Freitag, 24.6.2011

Die Nacht über wurden wir nicht angerufen. Sie schläft noch immer, als wir morgens zu ihr kommen, sie atmet aber mittlerweile selbständig mit. Das Blutbild von heute ist viel besser geworden. Die Leukozyten sind fast wieder auf Normalniveau, diese waren in den vergangenen Tagen stets zu wenig und haben sich seit Beginn der Therapie erholt. Viktoria bekommt noch Thrombozyten wegen der Drainage am Kopf. Sie soll heute auch noch einmal Erythrozyten bekommen, da diese über die vergangenen Tage kontinuierlich abgenommen haben. Das liegt aber nicht unbedingt an der Krankheit, sondern zu einem großen Teil auch an den vielen Blutentnahmen. Säuglinge haben einfach viel weniger Blut zur Verfügung.
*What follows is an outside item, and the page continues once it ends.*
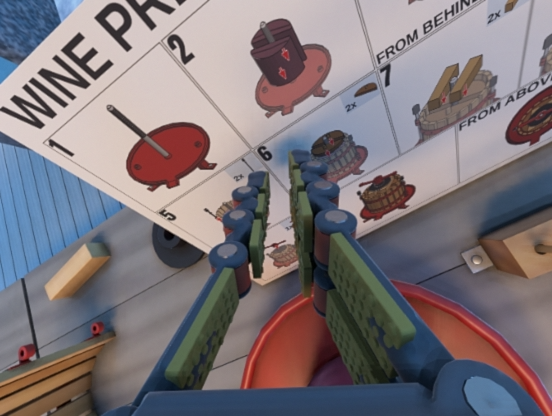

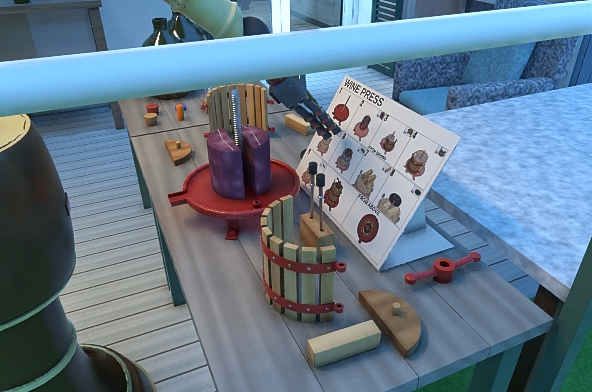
Dafür spricht auch, daß der gelbe Farbstoff im Blut (ein Abbauprodukt der roten Blutkörperchen) zurückgegangen ist. Es sieht also nicht danach aus, daß die Erkrankung weiterhin viele Erythrozyten auffrißt. Die Leberwerte haben sich wieder verschlechtert, was den vielen Medikamenten geschuldet ist, die sie immer noch bekommt. Leider hat sie über Nacht Fieber bekommen und hat aufgrund dessen einen erhöhten Puls. Sie wird von außen gekühlt und bekommt ein fiebersenkendes Medikament.
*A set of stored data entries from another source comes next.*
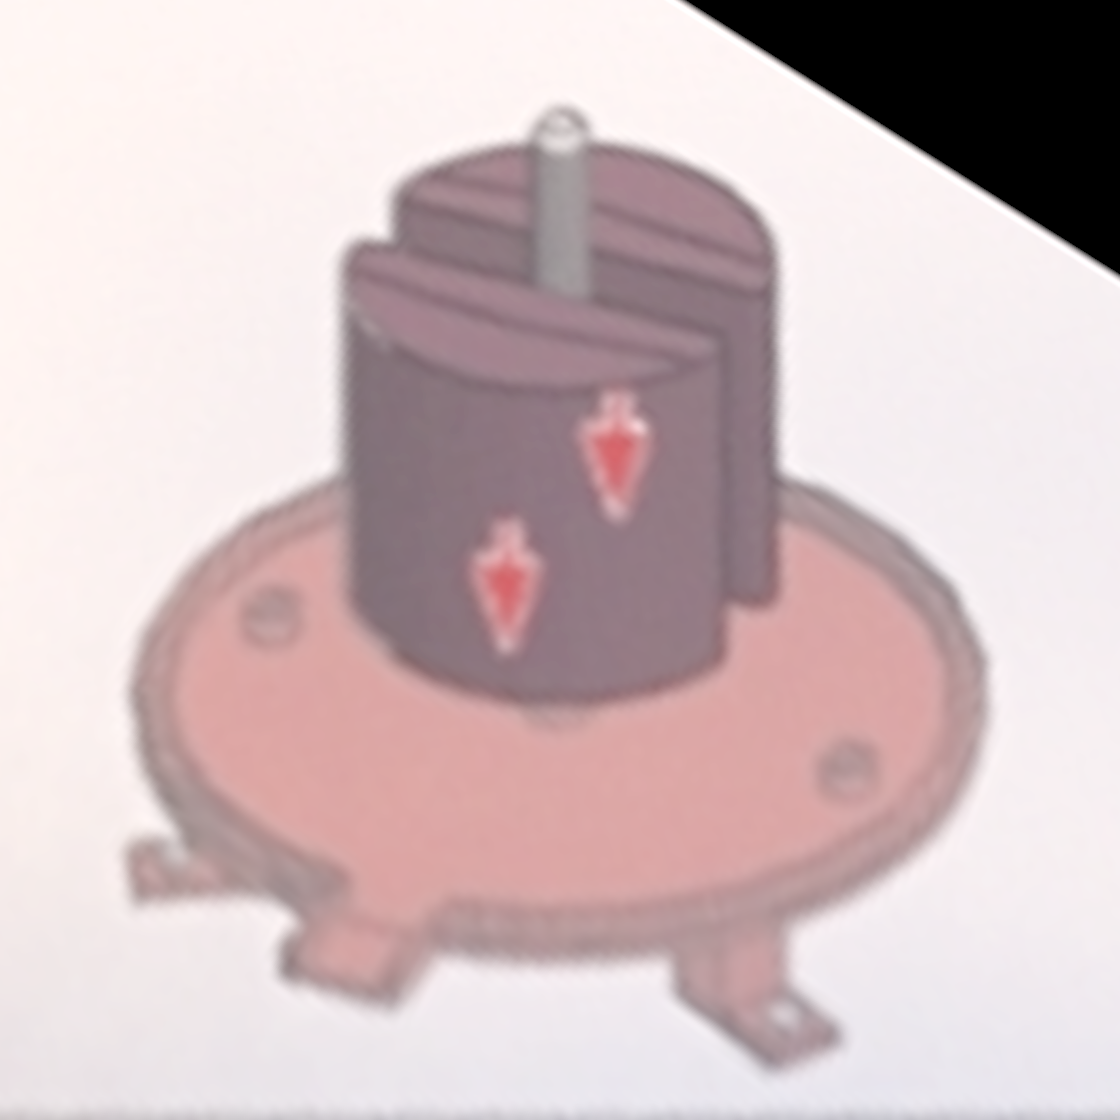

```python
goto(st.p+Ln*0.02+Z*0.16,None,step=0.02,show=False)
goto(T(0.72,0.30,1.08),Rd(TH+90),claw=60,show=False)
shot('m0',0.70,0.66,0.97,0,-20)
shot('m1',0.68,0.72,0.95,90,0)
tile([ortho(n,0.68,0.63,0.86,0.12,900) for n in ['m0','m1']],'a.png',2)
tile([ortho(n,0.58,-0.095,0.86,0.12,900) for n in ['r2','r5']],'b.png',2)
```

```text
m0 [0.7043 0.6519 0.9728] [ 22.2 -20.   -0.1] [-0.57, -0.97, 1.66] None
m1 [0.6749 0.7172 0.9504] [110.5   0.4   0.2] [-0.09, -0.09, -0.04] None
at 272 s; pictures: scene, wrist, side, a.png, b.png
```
Es wird spannend. Da Viktoria nun schon einige Zeit selbständig atmet, soll sie extubiert werden. Währenddessen müssen wir den Raum verlassen. Nach einer langen Wartezeit kommt Dr. H. zu uns und erzählt uns enttäuscht, daß sie es gar nicht erst versucht hätten. Es wurde gerade eben noch eine Ultraschall-Untersuchung des Schädels durchgeführt, während der Viktoria einen erneuten Krampfanfall erlitten hat. Aufgrund dessen wird erneut ein Notfall-MRT durchgeführt. Wieder müssen wir warten.
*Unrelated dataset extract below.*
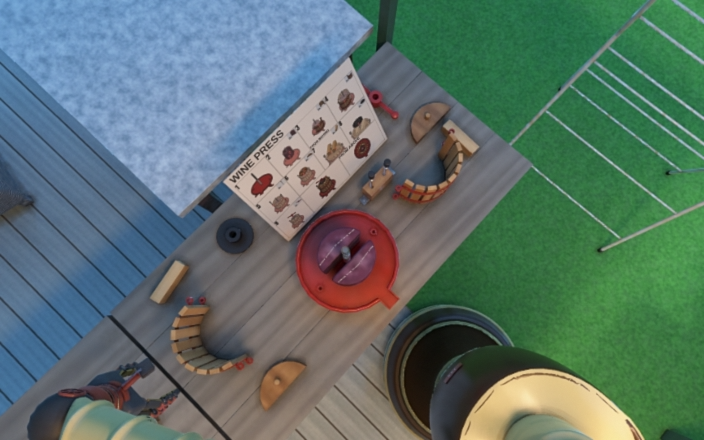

Nach erneut sehr langer Wartezeit dann der nächste Schock. Im aktuellen MRT ist entdeckt worden, daß das Hirnödem sich ausgeweitet hat und die rechte Seite nun mit einschließt. Das paßt zum letzten Krampfanfall, der am linken Arm zu sehen war. Die Ärzte haben sich lange beraten. Dr. L. und Dr. M. erklären uns, daß sie sich dafür entschieden haben, Viktoria erneut mit Trapanal in tiefe Sedierung zu versetzen, um das Gehirn zu schützen. Die oberste Priorität müsse der Unterdrückung der Krampfanfälle gelten. Aus diesem Grund bekommt sie zusätzlich zu Phenytoin noch Keppra, ein noch stärkeres Antikonvulsivum (krampfverhinderndes Medikament). Man kann uns nicht erklären, woher dieses neue Ödem kommt, vermutet aber einen Zusammenhang mit den Krampfanfällen. Ebensowenig kann man das neuerliche Fieber erklären. Da die HLH als Ursache der Krampfanfälle vermutet wird, wird die Therapie mit Kortison und Zytostatika unvermindert weitergeführt. Auf weitere intrathekale Gaben von Methotrexat will man aber vorerst verzichten, da es bereits Fälle gegeben hat, bei denen dieses Medikament Komplikationen auslöste. Diese Krankheit verläuft von Fall zu Fall sehr unterschiedlich, bei Viktoria scheint offensichtlich vermehrt das Gehirn betroffen zu sein.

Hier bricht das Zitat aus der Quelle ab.